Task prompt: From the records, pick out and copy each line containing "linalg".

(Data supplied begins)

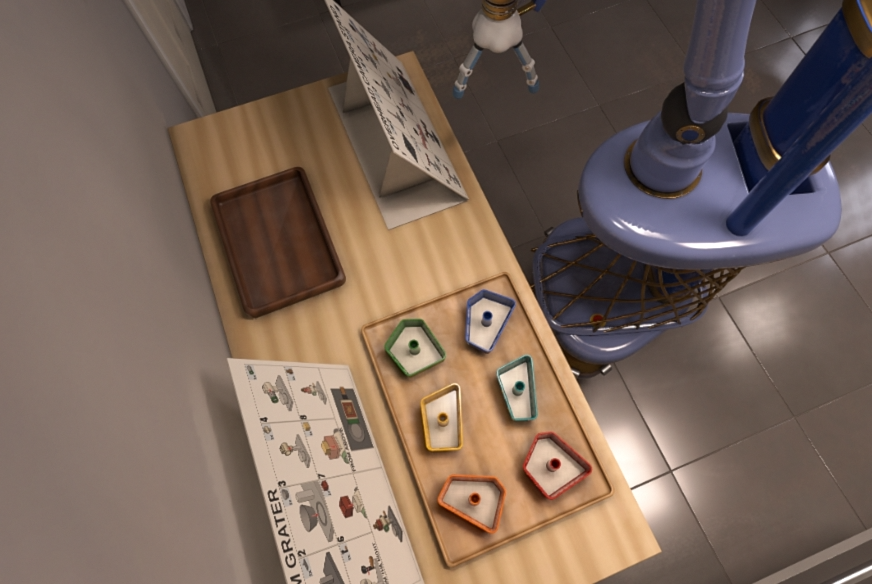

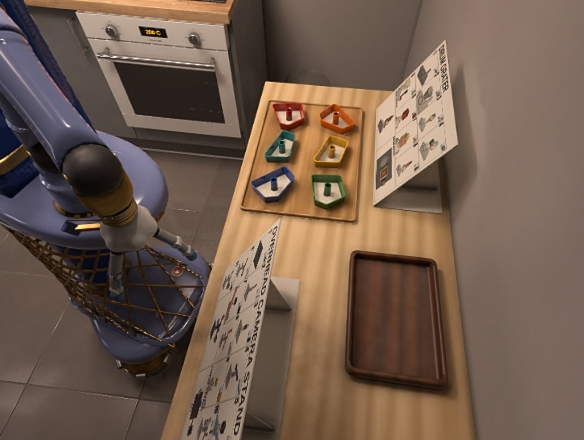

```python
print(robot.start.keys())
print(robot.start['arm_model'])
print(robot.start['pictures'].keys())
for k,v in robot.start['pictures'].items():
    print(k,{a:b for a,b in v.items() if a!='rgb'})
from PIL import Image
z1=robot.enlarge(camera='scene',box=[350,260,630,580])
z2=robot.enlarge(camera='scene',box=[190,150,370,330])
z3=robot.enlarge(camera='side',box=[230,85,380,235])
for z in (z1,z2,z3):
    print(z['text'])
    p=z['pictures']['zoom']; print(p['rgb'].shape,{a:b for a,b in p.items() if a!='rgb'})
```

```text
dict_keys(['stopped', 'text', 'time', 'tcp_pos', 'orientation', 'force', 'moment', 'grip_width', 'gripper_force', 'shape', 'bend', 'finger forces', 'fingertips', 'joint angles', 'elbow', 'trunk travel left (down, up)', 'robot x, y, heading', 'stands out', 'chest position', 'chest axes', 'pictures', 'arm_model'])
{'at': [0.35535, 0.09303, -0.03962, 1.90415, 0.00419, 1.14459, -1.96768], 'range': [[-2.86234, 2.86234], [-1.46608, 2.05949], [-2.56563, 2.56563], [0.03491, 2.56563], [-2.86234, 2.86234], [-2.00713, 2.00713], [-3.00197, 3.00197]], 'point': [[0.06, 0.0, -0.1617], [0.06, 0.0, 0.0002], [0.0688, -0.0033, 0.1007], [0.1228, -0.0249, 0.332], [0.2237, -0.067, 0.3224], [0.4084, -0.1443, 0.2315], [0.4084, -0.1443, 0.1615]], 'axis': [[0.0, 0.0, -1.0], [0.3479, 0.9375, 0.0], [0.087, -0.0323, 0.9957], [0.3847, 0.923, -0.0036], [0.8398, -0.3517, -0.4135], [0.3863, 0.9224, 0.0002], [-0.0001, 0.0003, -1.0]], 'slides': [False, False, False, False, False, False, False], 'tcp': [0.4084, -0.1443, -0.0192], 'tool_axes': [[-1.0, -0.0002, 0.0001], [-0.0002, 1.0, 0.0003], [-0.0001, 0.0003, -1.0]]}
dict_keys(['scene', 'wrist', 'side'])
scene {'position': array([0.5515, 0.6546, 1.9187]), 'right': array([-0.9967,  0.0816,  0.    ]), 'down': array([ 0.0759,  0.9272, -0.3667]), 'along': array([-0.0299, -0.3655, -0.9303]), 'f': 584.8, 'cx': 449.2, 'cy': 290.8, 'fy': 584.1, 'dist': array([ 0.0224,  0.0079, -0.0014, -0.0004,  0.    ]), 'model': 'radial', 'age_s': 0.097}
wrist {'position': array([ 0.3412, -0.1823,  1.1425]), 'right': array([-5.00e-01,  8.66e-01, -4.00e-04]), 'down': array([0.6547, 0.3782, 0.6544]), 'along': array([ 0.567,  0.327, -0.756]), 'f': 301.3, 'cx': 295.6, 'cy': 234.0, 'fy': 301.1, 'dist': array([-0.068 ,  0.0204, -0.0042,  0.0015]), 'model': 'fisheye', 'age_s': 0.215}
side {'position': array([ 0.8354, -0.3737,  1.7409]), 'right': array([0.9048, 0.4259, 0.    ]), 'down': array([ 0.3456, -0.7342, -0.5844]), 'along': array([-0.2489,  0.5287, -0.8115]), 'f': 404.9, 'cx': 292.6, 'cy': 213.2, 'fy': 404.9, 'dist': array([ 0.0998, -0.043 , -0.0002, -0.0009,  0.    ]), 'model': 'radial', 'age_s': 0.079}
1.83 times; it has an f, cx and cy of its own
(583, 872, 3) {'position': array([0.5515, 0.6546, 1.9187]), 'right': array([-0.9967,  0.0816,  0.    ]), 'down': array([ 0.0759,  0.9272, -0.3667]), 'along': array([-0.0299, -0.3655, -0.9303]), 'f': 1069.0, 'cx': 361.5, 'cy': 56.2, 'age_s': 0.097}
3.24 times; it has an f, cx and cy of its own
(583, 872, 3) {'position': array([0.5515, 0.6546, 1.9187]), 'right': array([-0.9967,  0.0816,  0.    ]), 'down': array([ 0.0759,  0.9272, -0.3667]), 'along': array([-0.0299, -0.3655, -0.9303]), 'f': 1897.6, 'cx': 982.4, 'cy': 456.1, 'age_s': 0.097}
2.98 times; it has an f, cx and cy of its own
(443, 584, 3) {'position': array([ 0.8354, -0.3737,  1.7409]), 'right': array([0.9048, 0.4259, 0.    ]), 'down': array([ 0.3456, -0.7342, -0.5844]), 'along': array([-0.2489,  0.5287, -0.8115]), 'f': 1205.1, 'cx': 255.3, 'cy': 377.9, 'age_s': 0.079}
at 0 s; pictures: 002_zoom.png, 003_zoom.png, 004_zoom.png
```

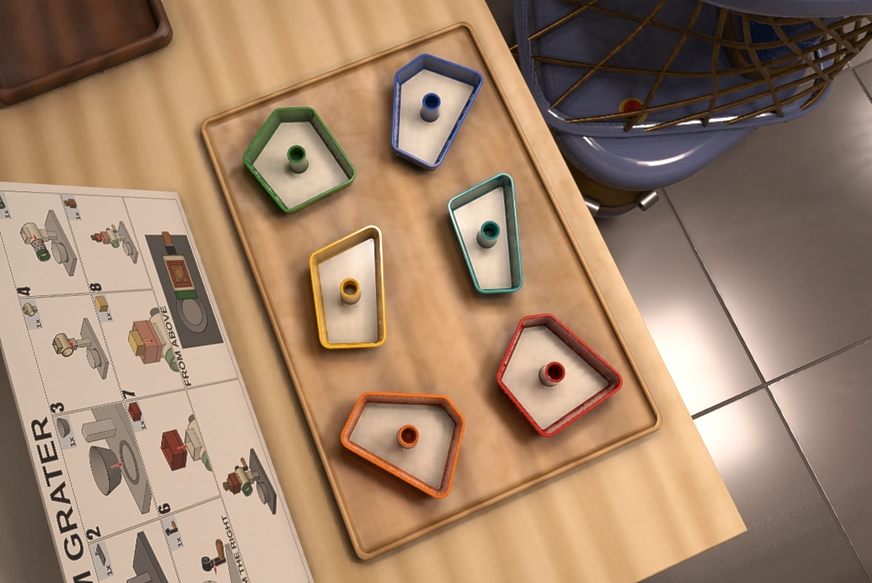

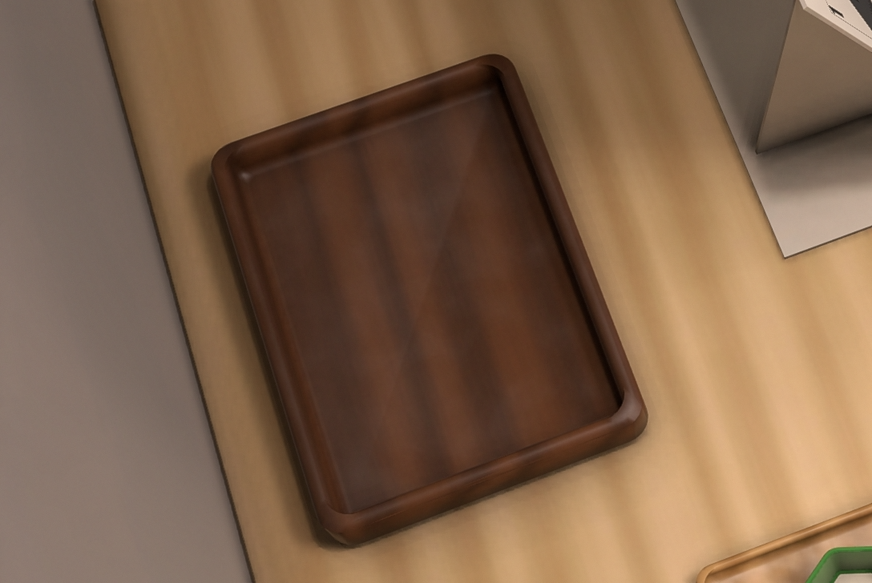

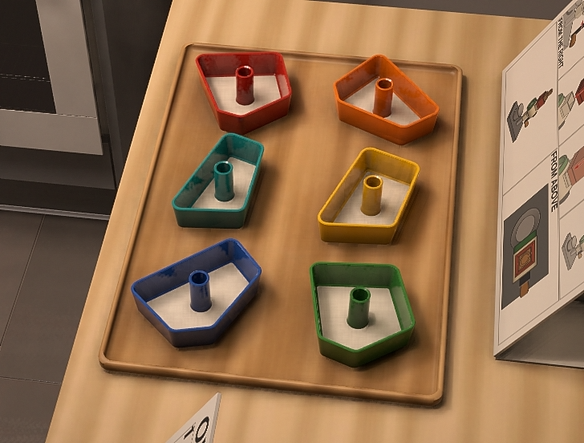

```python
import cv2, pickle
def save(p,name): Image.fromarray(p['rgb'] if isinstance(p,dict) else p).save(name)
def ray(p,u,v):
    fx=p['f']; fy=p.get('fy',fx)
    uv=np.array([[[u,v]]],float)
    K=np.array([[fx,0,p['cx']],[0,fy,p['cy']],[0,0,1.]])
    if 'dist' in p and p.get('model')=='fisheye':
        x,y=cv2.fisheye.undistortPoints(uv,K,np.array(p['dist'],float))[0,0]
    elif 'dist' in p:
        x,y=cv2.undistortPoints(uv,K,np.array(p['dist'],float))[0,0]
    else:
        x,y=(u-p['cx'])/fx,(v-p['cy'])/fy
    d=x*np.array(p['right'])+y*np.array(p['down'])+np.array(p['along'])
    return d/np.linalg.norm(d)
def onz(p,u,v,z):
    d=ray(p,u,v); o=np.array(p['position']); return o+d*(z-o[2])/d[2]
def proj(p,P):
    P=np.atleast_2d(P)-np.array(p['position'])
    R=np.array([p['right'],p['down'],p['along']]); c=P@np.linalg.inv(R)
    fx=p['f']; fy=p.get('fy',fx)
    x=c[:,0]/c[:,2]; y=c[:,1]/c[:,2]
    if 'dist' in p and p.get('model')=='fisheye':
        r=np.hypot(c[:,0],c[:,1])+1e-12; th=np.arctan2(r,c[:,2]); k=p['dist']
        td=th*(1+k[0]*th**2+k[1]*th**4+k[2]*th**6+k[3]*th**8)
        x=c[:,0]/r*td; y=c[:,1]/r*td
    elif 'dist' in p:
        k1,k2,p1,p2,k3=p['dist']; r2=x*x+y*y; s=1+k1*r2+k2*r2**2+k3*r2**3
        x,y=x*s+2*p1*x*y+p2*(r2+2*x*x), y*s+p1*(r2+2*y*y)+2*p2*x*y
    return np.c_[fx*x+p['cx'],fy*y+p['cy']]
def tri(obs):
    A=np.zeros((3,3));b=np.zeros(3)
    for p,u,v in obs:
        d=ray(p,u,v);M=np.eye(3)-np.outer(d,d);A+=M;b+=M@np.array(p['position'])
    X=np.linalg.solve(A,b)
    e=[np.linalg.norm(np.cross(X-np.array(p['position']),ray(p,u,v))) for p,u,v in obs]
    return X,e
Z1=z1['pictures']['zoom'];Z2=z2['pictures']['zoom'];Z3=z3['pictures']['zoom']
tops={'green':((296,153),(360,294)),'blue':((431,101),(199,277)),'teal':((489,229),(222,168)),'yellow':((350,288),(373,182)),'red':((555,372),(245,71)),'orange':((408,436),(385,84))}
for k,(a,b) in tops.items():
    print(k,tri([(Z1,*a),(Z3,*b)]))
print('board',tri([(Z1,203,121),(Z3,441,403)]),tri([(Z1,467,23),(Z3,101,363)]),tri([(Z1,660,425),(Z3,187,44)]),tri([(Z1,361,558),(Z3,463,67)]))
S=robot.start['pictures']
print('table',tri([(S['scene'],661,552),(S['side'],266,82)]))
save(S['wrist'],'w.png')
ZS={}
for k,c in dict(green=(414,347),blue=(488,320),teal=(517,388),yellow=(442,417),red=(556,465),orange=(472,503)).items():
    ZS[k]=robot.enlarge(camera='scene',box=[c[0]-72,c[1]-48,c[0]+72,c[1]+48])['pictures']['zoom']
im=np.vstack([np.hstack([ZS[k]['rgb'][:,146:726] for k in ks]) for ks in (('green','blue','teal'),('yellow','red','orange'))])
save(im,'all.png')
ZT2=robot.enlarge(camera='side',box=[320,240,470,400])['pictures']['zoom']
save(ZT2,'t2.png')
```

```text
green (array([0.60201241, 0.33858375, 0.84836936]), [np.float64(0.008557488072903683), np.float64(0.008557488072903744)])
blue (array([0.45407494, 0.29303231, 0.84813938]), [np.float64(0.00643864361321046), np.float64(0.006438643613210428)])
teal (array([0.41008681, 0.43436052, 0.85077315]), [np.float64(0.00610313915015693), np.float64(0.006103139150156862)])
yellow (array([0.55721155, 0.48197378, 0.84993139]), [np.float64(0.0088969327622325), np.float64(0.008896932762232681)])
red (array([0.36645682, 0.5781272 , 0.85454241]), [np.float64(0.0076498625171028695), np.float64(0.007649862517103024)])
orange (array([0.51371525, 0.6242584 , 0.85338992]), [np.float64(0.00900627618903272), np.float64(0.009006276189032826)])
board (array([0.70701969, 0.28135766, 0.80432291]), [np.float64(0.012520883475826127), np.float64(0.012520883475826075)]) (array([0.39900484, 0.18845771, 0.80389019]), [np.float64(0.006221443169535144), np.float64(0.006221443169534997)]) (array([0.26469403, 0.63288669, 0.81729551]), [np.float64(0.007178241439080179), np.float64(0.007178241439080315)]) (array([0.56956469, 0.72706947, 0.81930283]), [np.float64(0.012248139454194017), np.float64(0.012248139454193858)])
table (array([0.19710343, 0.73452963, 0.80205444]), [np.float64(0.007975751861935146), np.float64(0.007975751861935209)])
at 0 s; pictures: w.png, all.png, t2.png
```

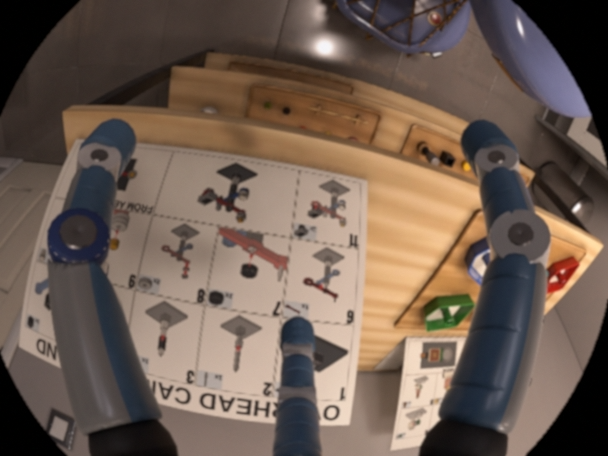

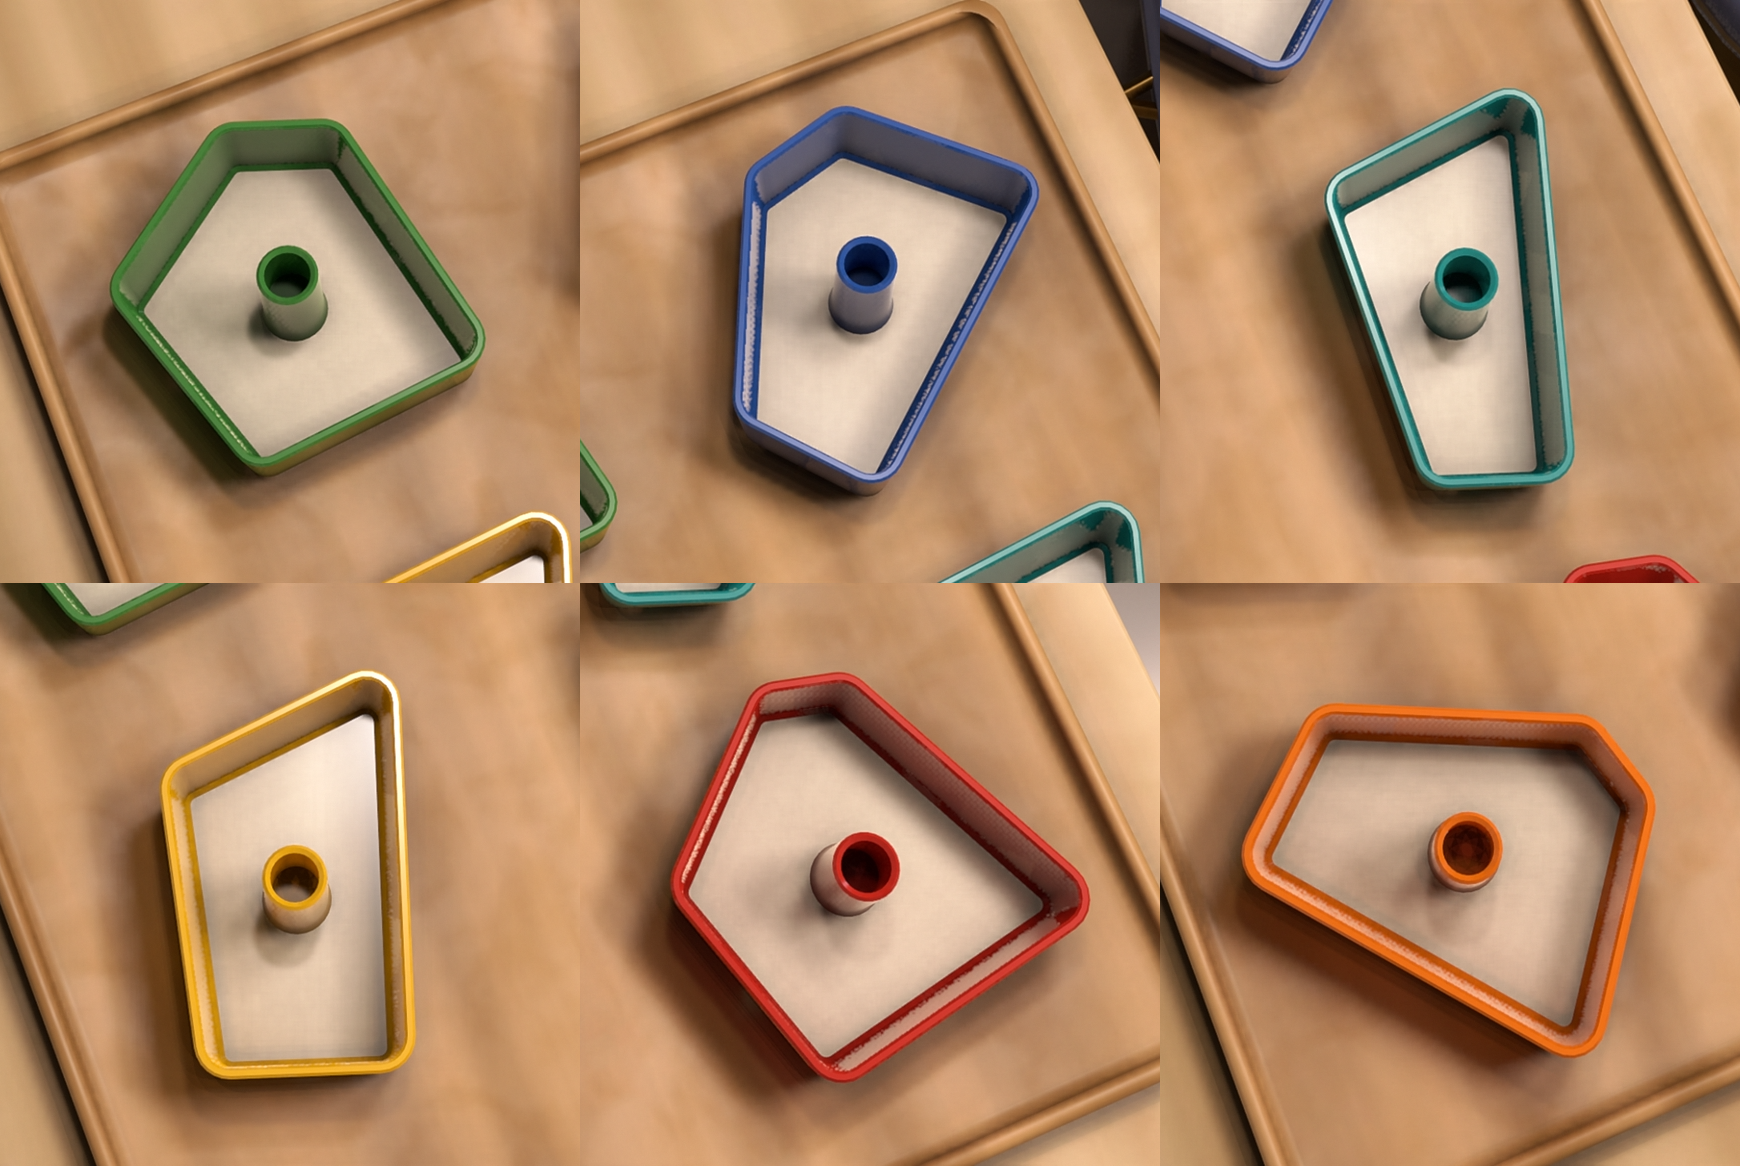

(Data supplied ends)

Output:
    return d/np.linalg.norm(d)
    R=np.array([p['right'],p['down'],p['along']]); c=P@np.linalg.inv(R)
    X=np.linalg.solve(A,b)
    e=[np.linalg.norm(np.cross(X-np.array(p['position']),ray(p,u,v))) for p,u,v in obs]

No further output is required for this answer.